A medal ceremony is bizarrely repeated in the Olympic Village after a drug-cited Bulgarian weight lifter surrenders his gold.

A Romanian girl no bigger than a thumb loses a gold medal for taking cold medicine.

A Romanian hammer thrower, the world champion, is led off the track in tears moments before her first throw today when she is declared dirty.

The entire testing and informing process is crazy.

But drugs are crazy.

One banned athlete claims somebody spiked his toothpaste with steroids.

Another guy claims he uses steroids to cure baldness.

And so Marion Jones is married to a man who recently failed four tests so badly, one included the presence of 1,000 times the legal limit of a banned substance.

And she and her husband knew about it, at the latest, shortly before the Olympics.

And yet she did not announce, denounce, or even acknowledge.

And, incidentally, in 1997, Jones returned from a virtual two-year absence from the sport to become a world champion after meeting her husband.

So now we must wonder about Marion Jones.

If the U.S. taints, then the U.S. must be tainted.

If the U.S. accuses, then the U.S. must also stand accused.

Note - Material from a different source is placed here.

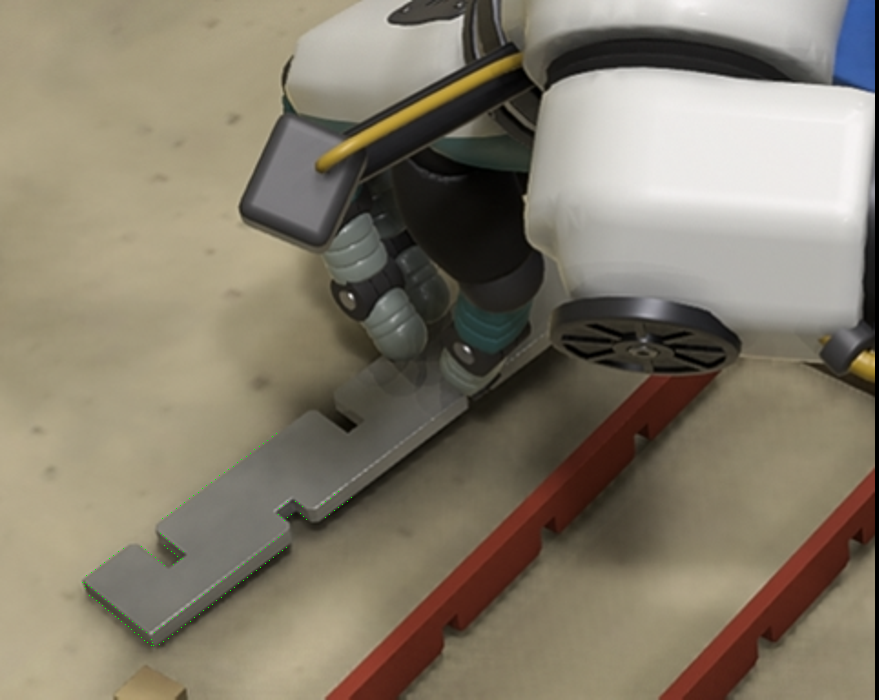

Four years ago, our swimming folks criticized triple gold-medal swimmer Michelle Smith of Ireland, who improved her times while meeting and marrying a banned shotputter.

Turns out, our swimming folks were right.

Today Jones bears the weight of that truth.

This week, our swimmers have nudged and winked about the cleanliness of Inge de Bruijn, the three-time Dutch gold-medal swimmer with the suddenly fast times and bodily changes.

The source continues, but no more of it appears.